The observation that patients successfully transplanted with pancreatic islets return to insulin-dependence after 5 years has been explained by drug toxicity, metabolic stress or inadequate immunosuppression and point to a need to enhance the function of transplanted beta-cells. We developed a model of transplantation of sub-optimal beta-cell mass under the kidney capsule of STZ-diabetic albino C57BL/6 recipients, using transplanted islets from syngeneic MIP-luc mice. This model eliminated concerns of inadequately controlled alloreactivity and beta-cell toxicity as a result of unconstrained BG levels, and allowed a focus on the effects of suboptimal beta-cell mass and toxicity of the immunosuppression regimen. Contrary to our expectation that immunosuppression toxicity would be cumulative and the loss of islet mass would be incremental over time, we observed that the combination of rapamycin and tacrolimus caused a rapid decline in bioluminescent signal at 2–4 weeks post-transplantation, after which the bioluminescent signals stabilized despite continued rapamycin and tacrolimus treatment. These observations suggest that immunosuppression itself may not be toxic, but together with inflammation in the early post-transplant period are the primary cause of beta-cell destruction. We further demonstrate that Pio plus alogliptin treatment, initiated from the day of transplantation, could not prevent the early decline in bioluminescent signal but was able to significantly increase the bioluminescent signal from day 28–90. These experiments provide, for the first time, insight into the kinetics of beta-cell destruction by immunosuppression in recipients with sub-optimal beta-cell mass but who maintained normoglycemia with insulin implants. They also demonstrate the ability of Pio plus alogliptin to enhance the functional mass of the transplanted beta cells and identify the kinetics of their therapeutic effects, and delineate a critical period for additional intervention in the early post-transplantation period to preserve beta-cell mass and in the later period to further promote beta-regeneration.

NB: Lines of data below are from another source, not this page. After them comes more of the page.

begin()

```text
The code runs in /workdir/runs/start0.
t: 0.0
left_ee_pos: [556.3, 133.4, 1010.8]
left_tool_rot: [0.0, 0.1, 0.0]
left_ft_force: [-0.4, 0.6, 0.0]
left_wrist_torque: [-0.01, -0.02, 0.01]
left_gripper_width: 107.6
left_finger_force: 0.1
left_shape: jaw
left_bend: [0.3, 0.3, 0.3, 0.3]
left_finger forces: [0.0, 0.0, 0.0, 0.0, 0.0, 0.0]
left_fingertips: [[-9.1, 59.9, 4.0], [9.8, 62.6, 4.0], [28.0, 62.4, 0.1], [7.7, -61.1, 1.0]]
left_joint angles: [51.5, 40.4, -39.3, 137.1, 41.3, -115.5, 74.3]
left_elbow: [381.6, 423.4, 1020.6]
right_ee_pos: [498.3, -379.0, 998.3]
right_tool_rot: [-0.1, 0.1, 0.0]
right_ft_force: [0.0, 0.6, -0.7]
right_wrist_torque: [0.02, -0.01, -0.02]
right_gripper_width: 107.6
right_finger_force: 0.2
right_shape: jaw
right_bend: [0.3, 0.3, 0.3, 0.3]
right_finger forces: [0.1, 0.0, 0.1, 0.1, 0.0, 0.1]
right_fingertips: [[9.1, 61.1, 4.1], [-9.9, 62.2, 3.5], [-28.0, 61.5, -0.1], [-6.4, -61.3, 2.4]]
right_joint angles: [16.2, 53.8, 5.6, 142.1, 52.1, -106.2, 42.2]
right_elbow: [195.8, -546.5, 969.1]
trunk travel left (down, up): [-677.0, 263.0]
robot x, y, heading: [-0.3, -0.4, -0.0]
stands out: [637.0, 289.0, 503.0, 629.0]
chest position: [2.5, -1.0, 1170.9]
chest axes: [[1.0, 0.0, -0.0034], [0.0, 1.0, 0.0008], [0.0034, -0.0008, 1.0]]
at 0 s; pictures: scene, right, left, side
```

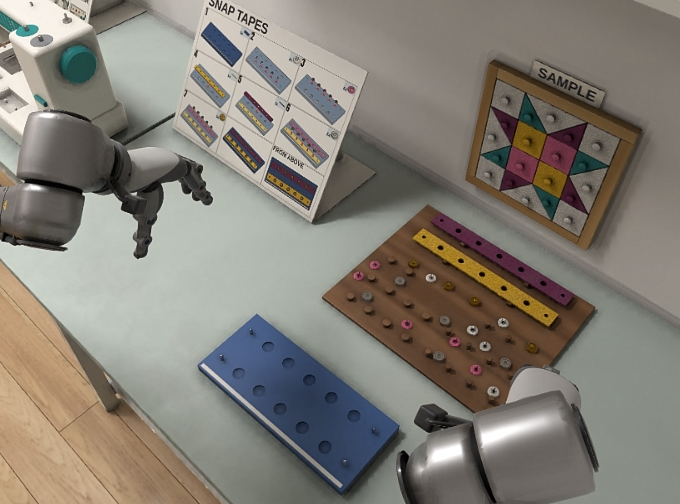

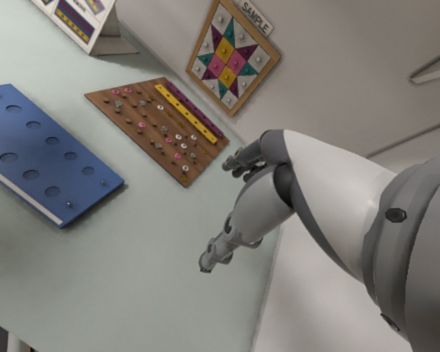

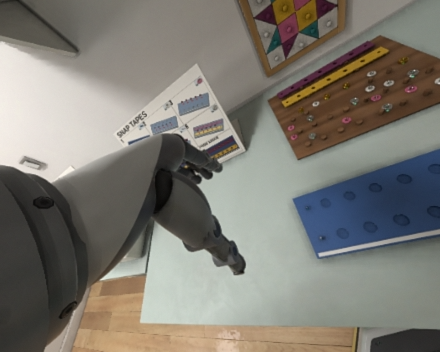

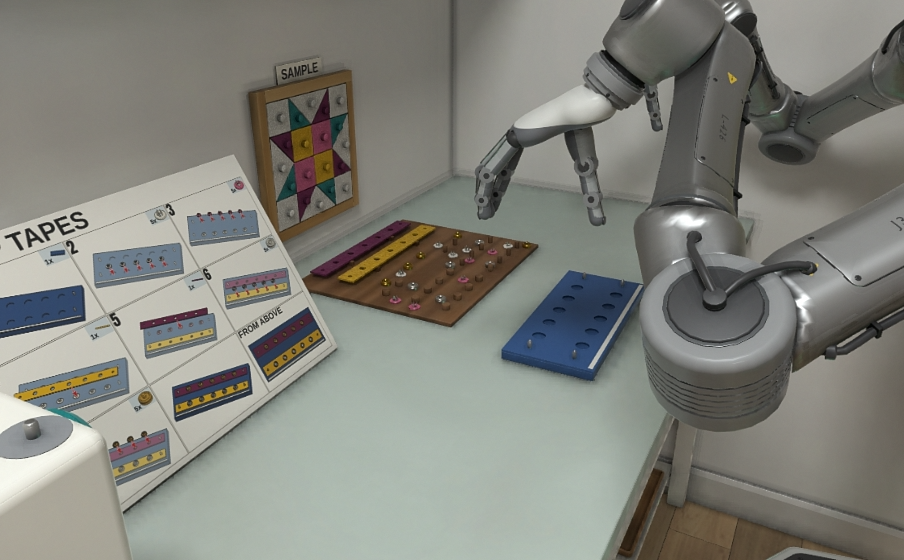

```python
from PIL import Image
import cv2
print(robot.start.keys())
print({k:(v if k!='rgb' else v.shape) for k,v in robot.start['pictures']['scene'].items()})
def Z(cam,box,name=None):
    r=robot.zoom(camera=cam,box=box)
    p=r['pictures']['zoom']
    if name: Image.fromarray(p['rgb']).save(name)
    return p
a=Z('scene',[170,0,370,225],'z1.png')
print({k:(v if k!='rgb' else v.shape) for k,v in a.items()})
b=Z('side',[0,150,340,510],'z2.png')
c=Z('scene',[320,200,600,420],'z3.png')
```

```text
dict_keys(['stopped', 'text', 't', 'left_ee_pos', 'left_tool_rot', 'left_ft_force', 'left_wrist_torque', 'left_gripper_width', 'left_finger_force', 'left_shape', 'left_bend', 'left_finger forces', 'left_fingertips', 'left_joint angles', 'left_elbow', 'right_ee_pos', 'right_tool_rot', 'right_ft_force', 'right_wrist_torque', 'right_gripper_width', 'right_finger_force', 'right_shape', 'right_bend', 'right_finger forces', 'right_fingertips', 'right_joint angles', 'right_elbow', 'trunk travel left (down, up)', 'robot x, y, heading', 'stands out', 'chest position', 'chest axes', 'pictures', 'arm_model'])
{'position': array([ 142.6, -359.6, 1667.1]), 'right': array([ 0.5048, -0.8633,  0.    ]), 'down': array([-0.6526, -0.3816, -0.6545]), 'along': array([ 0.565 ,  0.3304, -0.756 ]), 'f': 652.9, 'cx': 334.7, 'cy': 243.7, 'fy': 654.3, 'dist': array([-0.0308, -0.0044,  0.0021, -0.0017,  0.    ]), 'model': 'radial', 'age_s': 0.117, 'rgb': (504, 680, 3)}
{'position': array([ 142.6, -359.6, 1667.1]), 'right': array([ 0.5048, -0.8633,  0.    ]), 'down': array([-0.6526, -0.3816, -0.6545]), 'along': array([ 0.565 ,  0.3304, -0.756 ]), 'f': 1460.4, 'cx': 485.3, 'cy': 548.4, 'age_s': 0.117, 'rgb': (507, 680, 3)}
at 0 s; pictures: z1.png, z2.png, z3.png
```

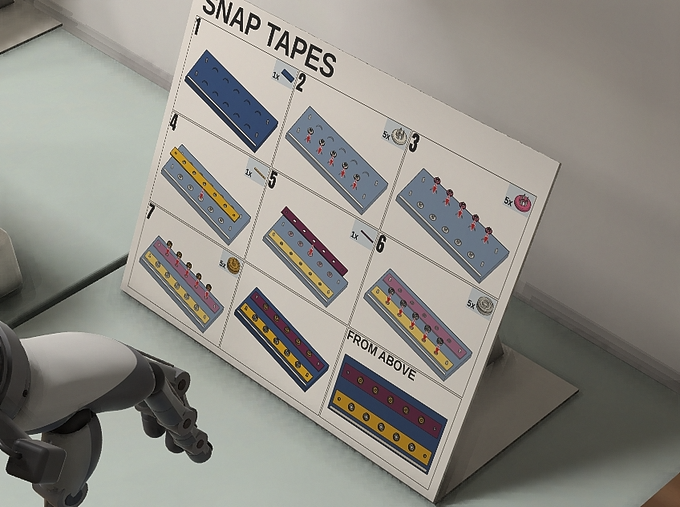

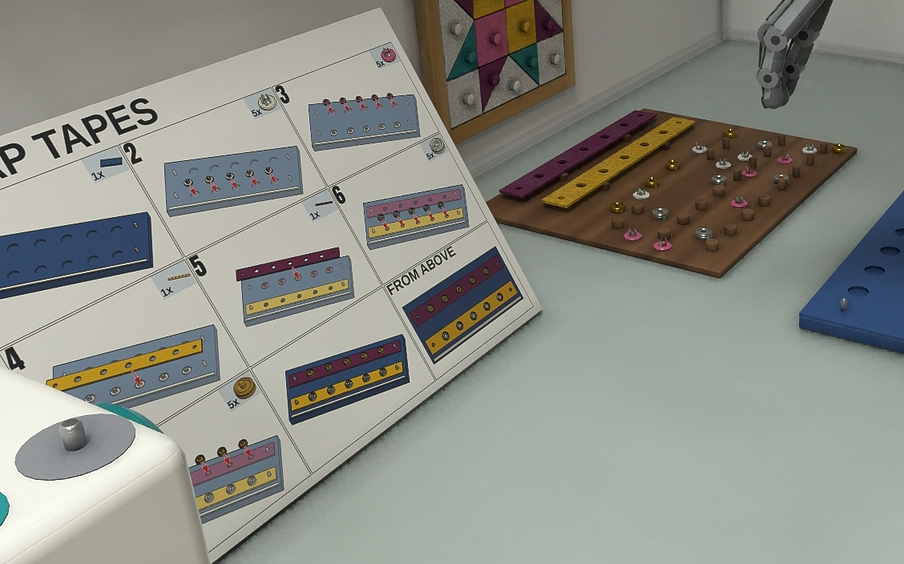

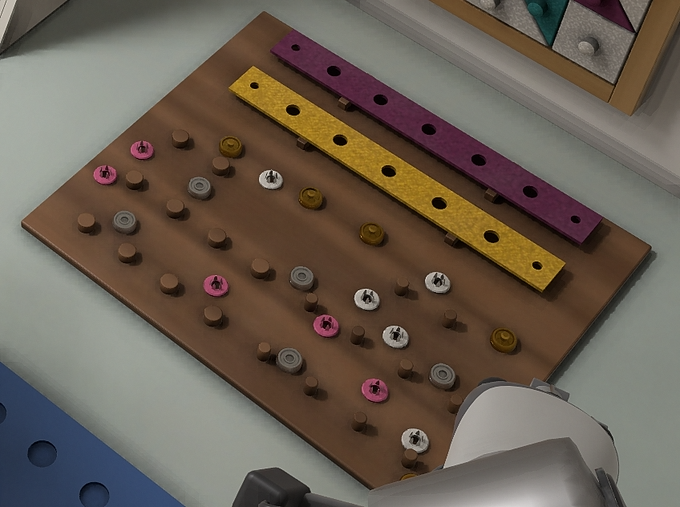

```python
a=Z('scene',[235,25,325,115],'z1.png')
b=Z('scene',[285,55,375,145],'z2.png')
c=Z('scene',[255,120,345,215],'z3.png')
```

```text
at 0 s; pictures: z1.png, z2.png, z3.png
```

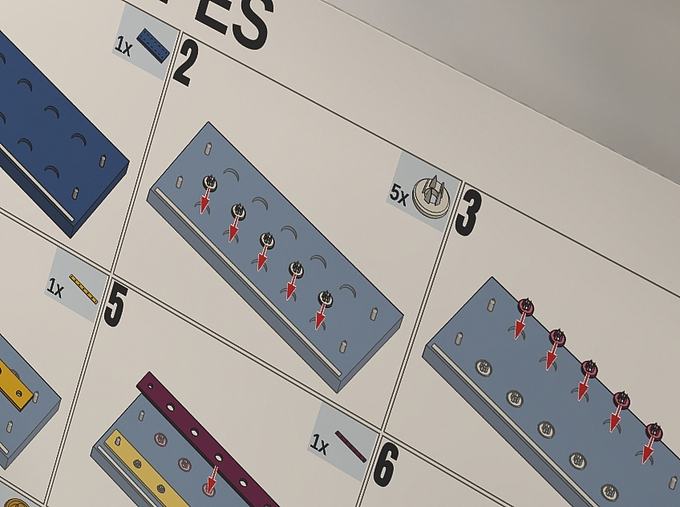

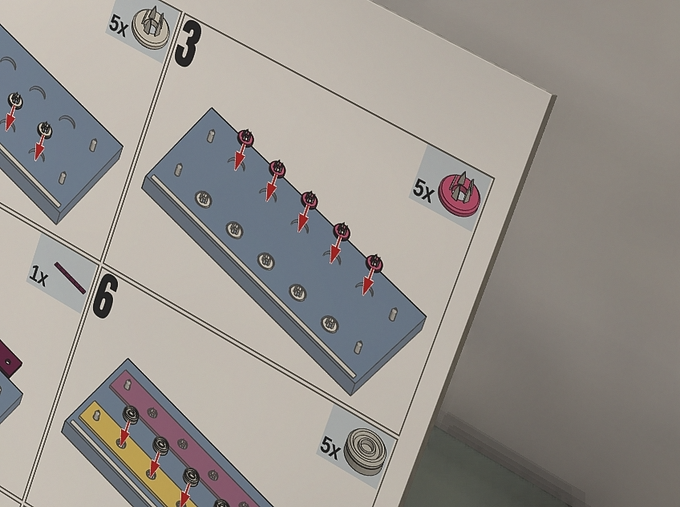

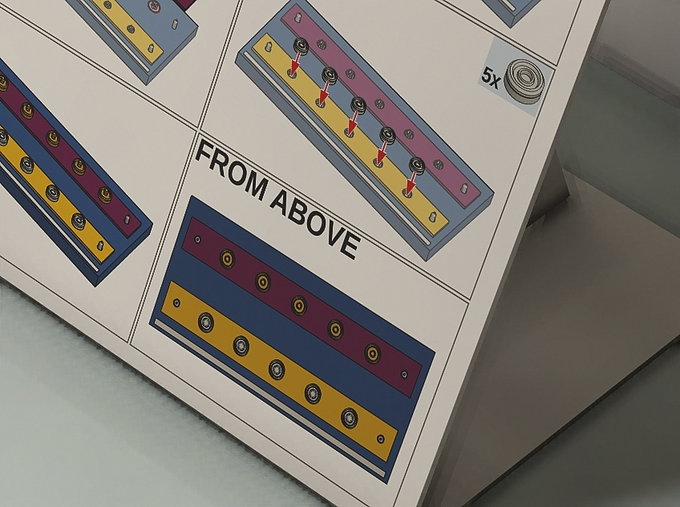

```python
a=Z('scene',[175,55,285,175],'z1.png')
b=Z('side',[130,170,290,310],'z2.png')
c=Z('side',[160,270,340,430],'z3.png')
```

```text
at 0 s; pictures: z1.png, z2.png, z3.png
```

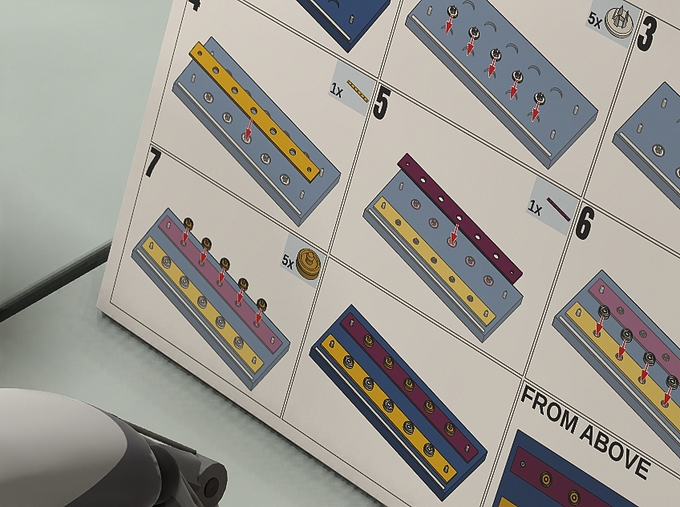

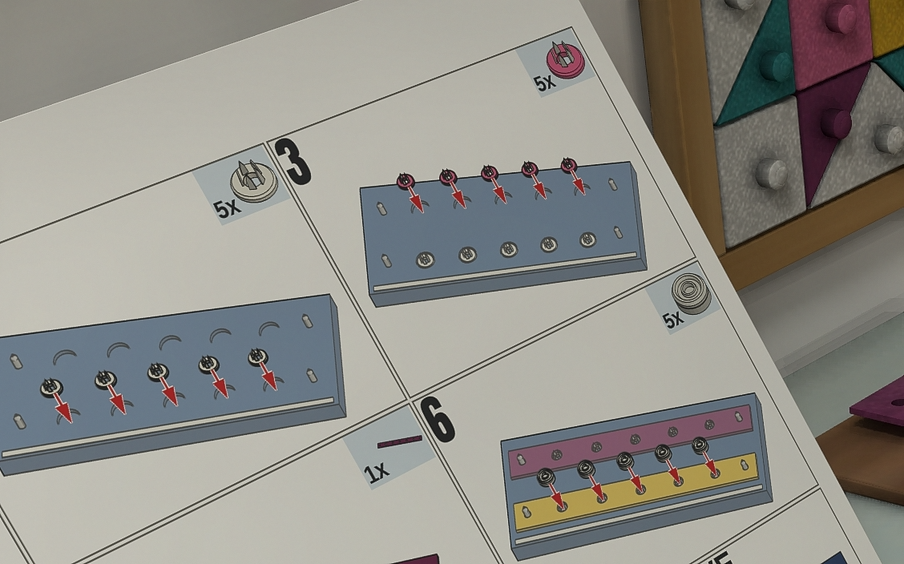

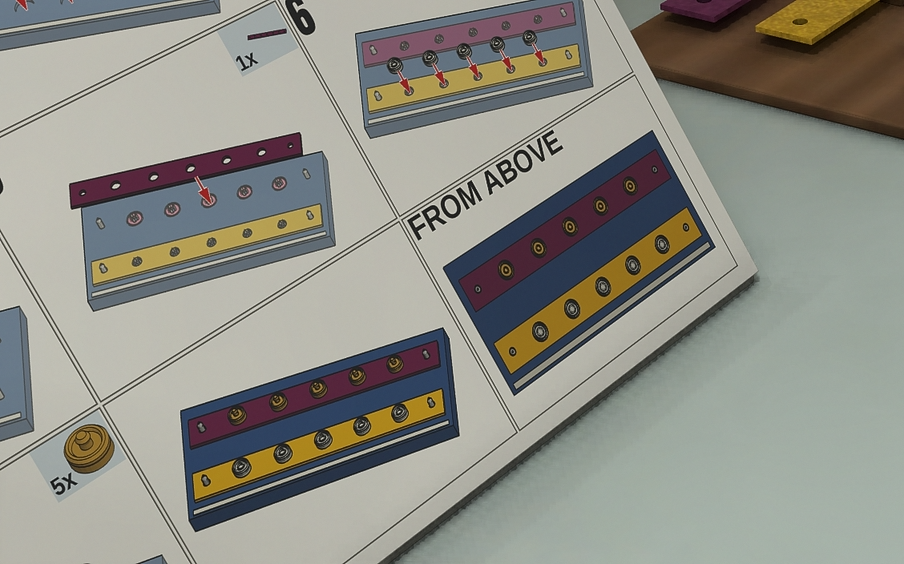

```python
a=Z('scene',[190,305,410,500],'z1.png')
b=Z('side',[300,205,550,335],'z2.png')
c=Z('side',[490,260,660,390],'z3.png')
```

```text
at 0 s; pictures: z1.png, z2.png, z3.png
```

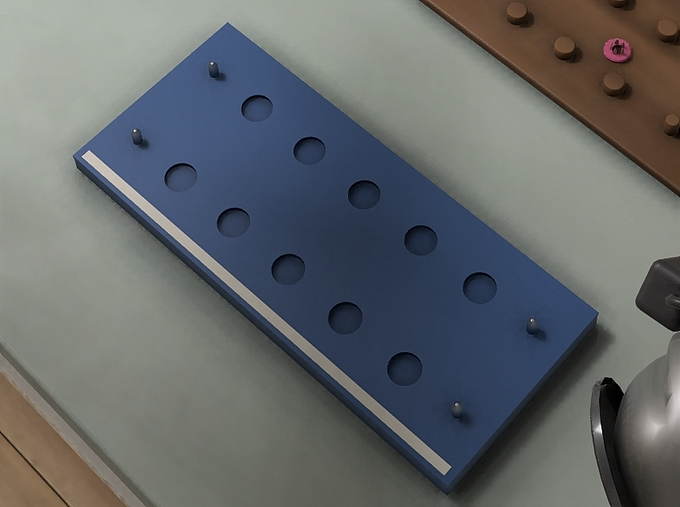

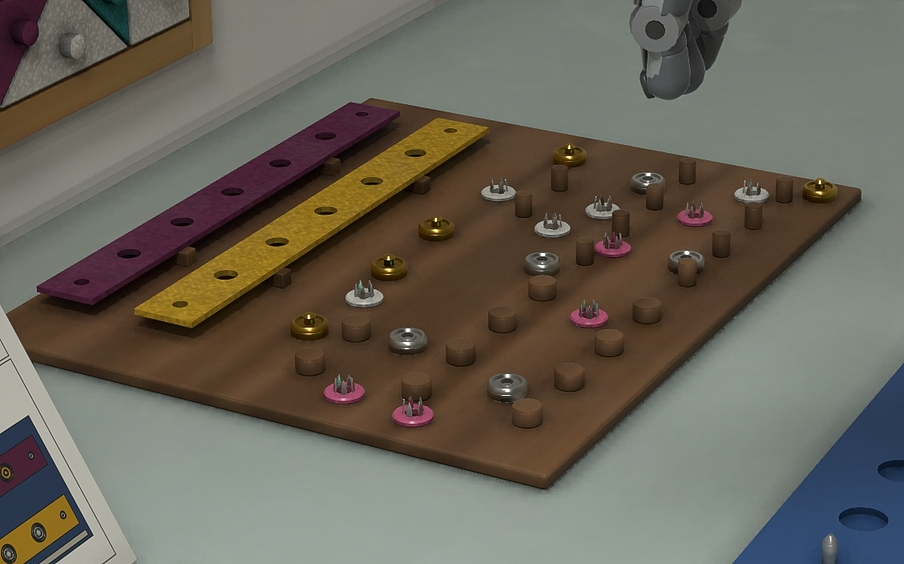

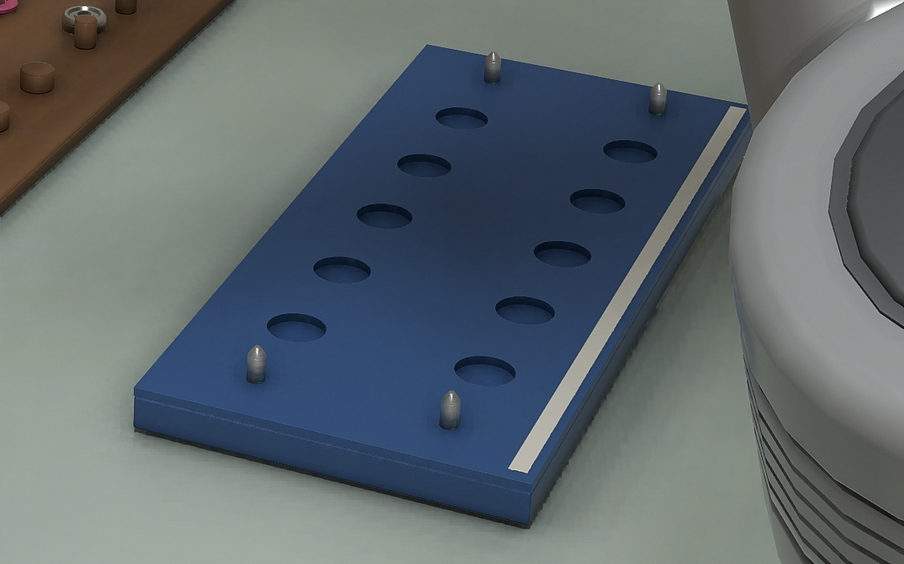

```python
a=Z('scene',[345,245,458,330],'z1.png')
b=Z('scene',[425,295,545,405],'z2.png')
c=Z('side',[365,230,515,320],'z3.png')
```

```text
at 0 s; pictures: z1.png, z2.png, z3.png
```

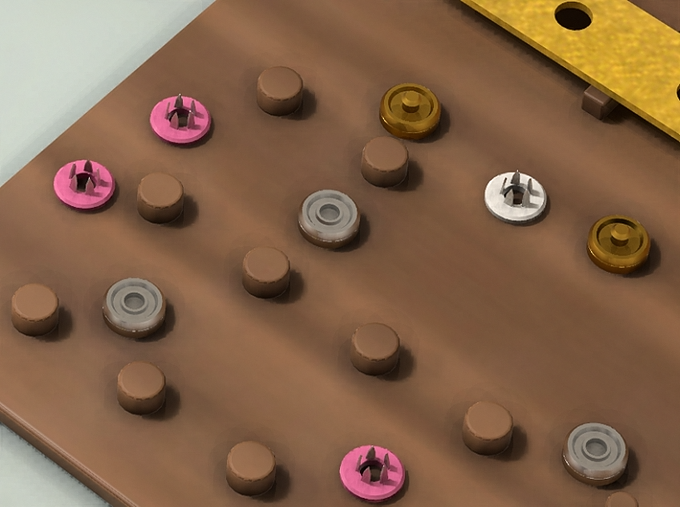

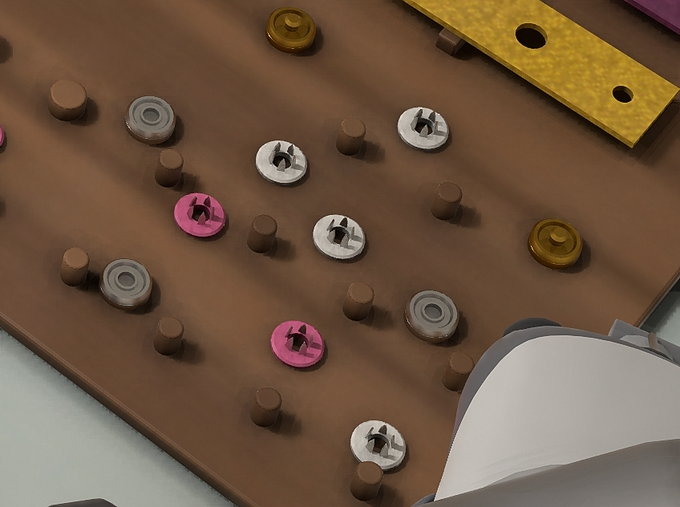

In summary, we have used the MIP-luc mouse model to study the fate of both endogenous as well as transplanted islets in diabetic mice surviving on exogenous insulin, using beta-cell bioluminescence as a surrogate measure of function and mass. We also report on the efficacy of Pio, alone or in combination with alogliptin, in enhancing beta-cell regeneration. However, promotion of beta-cell regeneration by Pio is relatively modest, and much work is additionally required to define the basis for the increased beta-cell bioluminescence by Pio, and to test whether Pio in combination with other agents may further promote endogenous as well as transplanted beta-cell regeneration.
Funding Statement
This work was supported in part by grants from Takeda Pharmaceuticals United States of America to ASC and P60DK020595 (University of Chicago Diabetes Research and Training Center), the National Institute of Diabetes and Digestive And Kidney Diseases to GIB, the State of Illinois Islet Transplantation (PW) and an international visiting fellowship from Cinkate Pharmaceutical Corp (HY). The funders had no role in study design, data collection and analysis, decision to publish, or preparation of the manuscript.